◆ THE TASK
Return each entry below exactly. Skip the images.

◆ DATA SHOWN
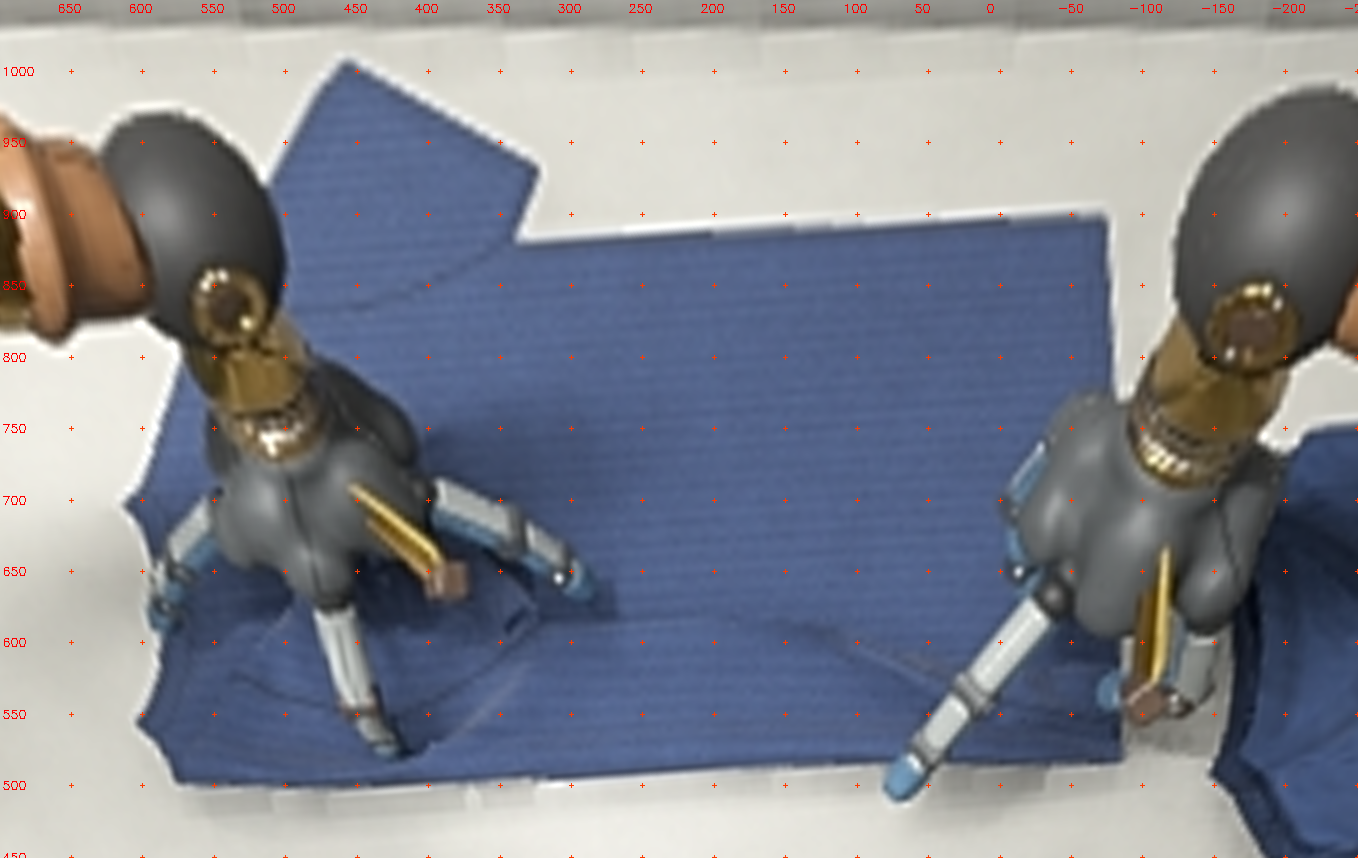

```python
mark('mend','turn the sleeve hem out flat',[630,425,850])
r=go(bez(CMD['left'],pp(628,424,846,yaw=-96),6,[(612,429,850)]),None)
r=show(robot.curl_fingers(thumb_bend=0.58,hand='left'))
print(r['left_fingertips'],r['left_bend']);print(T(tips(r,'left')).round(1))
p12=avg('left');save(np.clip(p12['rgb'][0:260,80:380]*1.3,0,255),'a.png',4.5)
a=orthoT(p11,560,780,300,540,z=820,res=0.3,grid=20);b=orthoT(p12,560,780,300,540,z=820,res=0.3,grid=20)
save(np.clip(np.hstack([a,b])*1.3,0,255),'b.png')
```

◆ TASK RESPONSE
```python
mark('mend','turn the sleeve hem out flat',[630,425,850])
r=go(bez(CMD['left'],pp(628,424,846,yaw=-96),6,[(612,429,850)]),None)
r=show(robot.curl_fingers(thumb_bend=0.58,hand='left'))
print(r['left_fingertips'],r['left_bend']);print(T(tips(r,'left')).round(1))
p12=avg('left');save(np.clip(p12['rgb'][0:260,80:380]*1.3,0,255),'a.png',4.5)
a=orthoT(p11,560,780,300,540,z=820,res=0.3,grid=20);b=orthoT(p12,560,780,300,540,z=820,res=0.3,grid=20)
save(np.clip(np.hstack([a,b])*1.3,0,255),'b.png')
```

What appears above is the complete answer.